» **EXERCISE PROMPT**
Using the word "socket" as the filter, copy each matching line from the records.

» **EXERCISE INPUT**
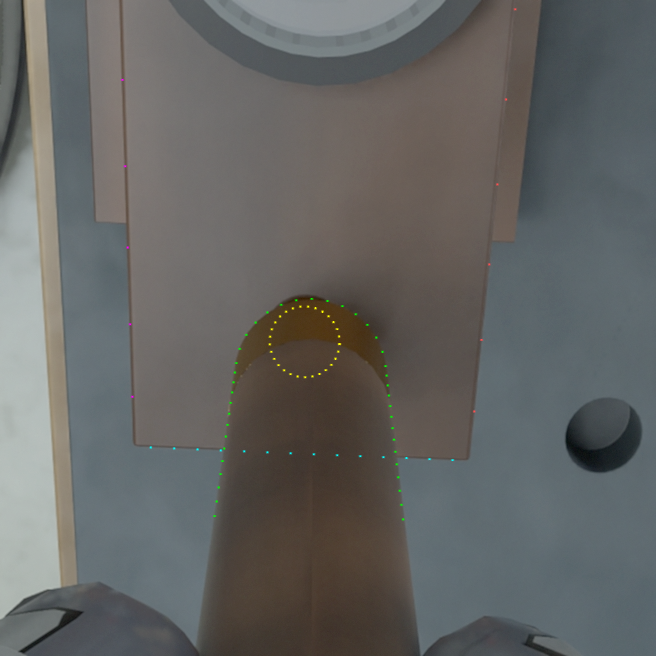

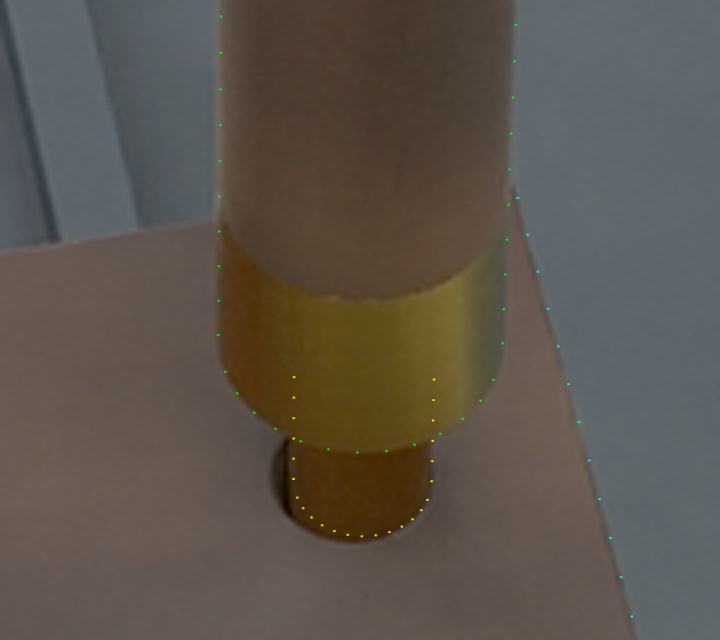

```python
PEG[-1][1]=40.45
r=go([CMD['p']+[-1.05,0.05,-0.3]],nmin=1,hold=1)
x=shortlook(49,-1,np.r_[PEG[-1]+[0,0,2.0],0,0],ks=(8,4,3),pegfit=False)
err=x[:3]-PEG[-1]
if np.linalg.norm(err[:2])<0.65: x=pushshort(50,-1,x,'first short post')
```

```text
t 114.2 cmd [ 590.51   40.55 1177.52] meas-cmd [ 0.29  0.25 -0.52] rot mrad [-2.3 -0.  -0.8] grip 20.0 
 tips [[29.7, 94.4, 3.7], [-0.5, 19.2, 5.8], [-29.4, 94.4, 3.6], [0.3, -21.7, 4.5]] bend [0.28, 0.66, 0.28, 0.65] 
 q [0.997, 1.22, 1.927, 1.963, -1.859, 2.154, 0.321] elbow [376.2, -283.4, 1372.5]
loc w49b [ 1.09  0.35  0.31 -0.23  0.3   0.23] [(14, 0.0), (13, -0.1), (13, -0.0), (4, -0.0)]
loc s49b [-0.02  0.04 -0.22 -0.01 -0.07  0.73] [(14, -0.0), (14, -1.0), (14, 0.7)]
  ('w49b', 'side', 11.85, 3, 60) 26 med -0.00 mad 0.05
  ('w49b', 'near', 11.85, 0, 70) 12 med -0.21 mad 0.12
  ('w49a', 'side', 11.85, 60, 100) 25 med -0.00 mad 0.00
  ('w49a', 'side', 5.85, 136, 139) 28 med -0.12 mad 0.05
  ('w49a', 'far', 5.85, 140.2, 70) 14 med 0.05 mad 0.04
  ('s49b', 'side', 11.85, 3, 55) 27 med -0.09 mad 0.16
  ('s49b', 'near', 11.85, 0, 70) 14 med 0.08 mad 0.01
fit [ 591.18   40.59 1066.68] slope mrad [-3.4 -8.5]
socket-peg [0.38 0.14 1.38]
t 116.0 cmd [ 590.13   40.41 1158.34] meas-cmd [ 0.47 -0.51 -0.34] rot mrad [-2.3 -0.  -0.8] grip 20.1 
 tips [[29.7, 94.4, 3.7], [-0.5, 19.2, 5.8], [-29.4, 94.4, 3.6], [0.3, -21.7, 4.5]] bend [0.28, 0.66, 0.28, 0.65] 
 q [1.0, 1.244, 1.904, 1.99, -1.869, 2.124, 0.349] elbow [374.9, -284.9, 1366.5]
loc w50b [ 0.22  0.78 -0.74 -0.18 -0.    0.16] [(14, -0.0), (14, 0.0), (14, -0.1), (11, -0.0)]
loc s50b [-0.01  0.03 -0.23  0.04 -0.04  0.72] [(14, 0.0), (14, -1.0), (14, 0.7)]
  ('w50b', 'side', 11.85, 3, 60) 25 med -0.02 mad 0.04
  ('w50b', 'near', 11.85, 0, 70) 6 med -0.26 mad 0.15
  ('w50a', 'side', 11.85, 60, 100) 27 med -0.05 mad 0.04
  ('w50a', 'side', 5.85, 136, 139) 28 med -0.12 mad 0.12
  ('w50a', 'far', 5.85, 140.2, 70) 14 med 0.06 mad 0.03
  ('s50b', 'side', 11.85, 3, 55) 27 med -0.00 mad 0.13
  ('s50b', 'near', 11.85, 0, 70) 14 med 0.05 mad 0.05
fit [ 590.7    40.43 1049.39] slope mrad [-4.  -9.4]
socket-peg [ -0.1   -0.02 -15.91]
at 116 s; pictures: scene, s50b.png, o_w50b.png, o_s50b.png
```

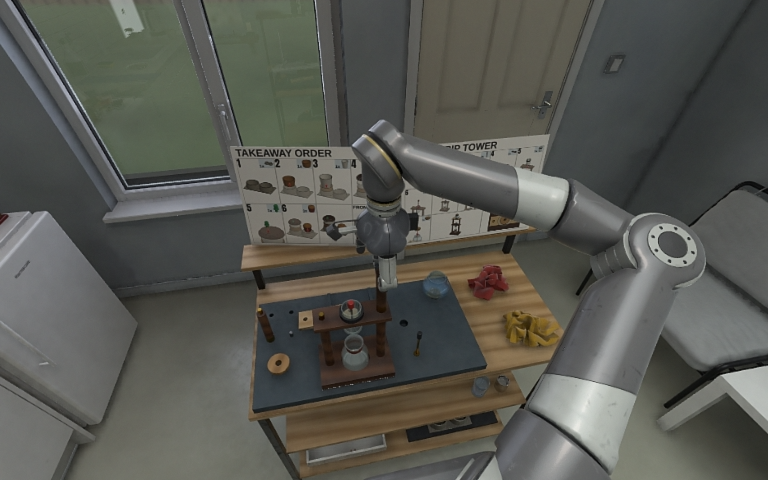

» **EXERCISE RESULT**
socket-peg [0.38 0.14 1.38]
socket-peg [ -0.1   -0.02 -15.91]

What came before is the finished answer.